The parrot was never at a loss: he always knew the right thing to say.

CHAPTER 6

A VISITOR FOR MR BAILEY AND OF THE CARGO HE CARRIED

Three o’clock. For a moment Mr Bailey stared at the face of his monitor as though its announcement of the hour had been addressed to him personally. But if the thought of bed had been repugnant before the lady’s visit, it was now doubly so. To sneak timidly upstairs and contrive to slip between the sheets without waking the wife who shared them would provide this romantic night with just the anticlimax he most dreaded; whereas by remaining where he was, in a room enchanted by memory, he could luxuriate in the sense of a continuing rapture. The lady had left the scent and savour of her femininity behind her; the benches, the shuttered windows, the worn brick floor, all were in some fashion transfigured by the light she had shed upon them; and the air still held for him echoes of her voice. Moreover there was here a fire burning, and capable of being coaxed into a blaze: a consideration not to be neglected on so cold a night by no matter how elated a man. Mr Bailey, with a sigh that was more than half satisfaction, went to the hearth and tended the fire lovingly. He set to work with the bellows and was soon rewarded. Here was a vital symbol of the high dream that consumed him: his few faggots burned bravely on the hearth, aspiring to the stars. And the distance between the one and the other was scarcely vaster than that which separated his present status from the beatitude he fancied he desired. Therein, it may be, lay his salvation; but Mr Bailey himself did not take that view, and would have rejected it with indignation had it been presented to him. For all that, and despite his sighing, he was as nearly contented as your true Romantic can ever be; and after a little while of musing and wishing, lamenting and exulting, he took up his tablets again and began adding verse to verse:

Yet stay!

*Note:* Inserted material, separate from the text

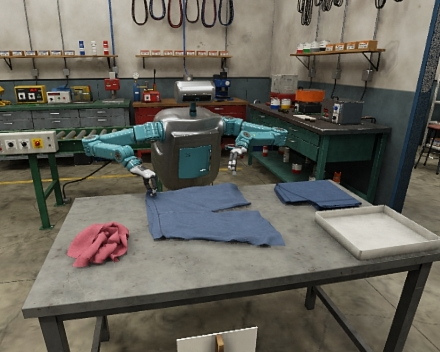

For how could such an one as he, Or be he duty-bound or be he free, Dare to pollute her person with a touch! It were presumption e’en to think of such. Let Inclination hide its impious head, And chaste Respect be evident instead, Devotion grow and Admiration swell, And fond Ambition hearken to his knell. Let not thy thoughts pursue connubial bliss; Take counsel rather and remember this: Though in her veins Consideration flow, Her bosom, Bailey, is as chaste as snow. As well her words, as her corporeal parts, Serve not to soothe, but to unsettle, hearts. For Woman, Bailey, was by Heav’n designed To be the dear tormentor of Mankind.